Omdat elke parameter afzonderlijk kan worden aangepast, geeft het ontkoppelen van de verlichtings- en verwarmingselementen van de slang je meer controle over hun omgeving.
Hoewel een thermostaat niet kan worden gebruikt met de lampen van de slang, kan en moet deze worden gebruikt met het stralingswarmtepaneel.
Ten slotte bereiken stralingswarmtepanelen, in tegenstelling tot hete rotsen en gloeilampen, geen temperaturen die hoog genoeg zijn om uw reptiel schade toe te brengen.

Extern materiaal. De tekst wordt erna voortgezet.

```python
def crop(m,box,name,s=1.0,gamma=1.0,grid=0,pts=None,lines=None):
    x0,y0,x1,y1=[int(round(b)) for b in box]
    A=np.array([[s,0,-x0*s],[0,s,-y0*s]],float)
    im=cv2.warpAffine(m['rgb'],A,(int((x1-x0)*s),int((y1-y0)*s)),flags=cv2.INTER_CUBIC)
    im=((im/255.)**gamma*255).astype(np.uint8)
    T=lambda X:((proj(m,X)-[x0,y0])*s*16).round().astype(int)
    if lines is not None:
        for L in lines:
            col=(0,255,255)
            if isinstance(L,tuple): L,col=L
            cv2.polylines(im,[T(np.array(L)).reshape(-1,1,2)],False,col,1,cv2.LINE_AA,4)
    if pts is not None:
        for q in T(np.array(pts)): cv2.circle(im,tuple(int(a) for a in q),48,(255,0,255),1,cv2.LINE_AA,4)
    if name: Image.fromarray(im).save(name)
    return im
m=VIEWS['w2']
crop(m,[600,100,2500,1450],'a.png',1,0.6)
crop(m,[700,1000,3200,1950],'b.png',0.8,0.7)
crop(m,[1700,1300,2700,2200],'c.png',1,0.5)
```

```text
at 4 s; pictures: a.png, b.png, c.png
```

Houd de temperatuur in de gaten
Naast stralingswarmtepanelen hebben slangenhouders een thermostaat en een digitale thermometer nodig om de optimale omgeving voor hun reptielen te creëren. Aangezien ta gedurende de dag fluctueert, kan de tank van je slang te warm of te koud worden zonder een methode om de warmteafgifte aan te passen om rekening te houden met deze fluctuaties.
Omdat thermostaten de hoeveelheid warmte regelen die door het paneel wordt geproduceerd, kan de tank constante temperaturen handhaven, ongeacht schommelingen in de buitentemperatuur.
Omdat de thermostaat kan haperen of slecht gekalibreerd is, moet u investeren in een digitale thermometer waarmee u kunt bevestigen dat de temperatuur in de tank van uw slang nauwkeurig is.
De meeste houders kiezen voor contactloze infraroodthermometers. Luchttemperaturen, die kunnen worden gemeten met een standaard digitale thermometer, moeten worden onderscheiden van oppervlaktetemperaturen die worden geregistreerd met een contactloze thermometer.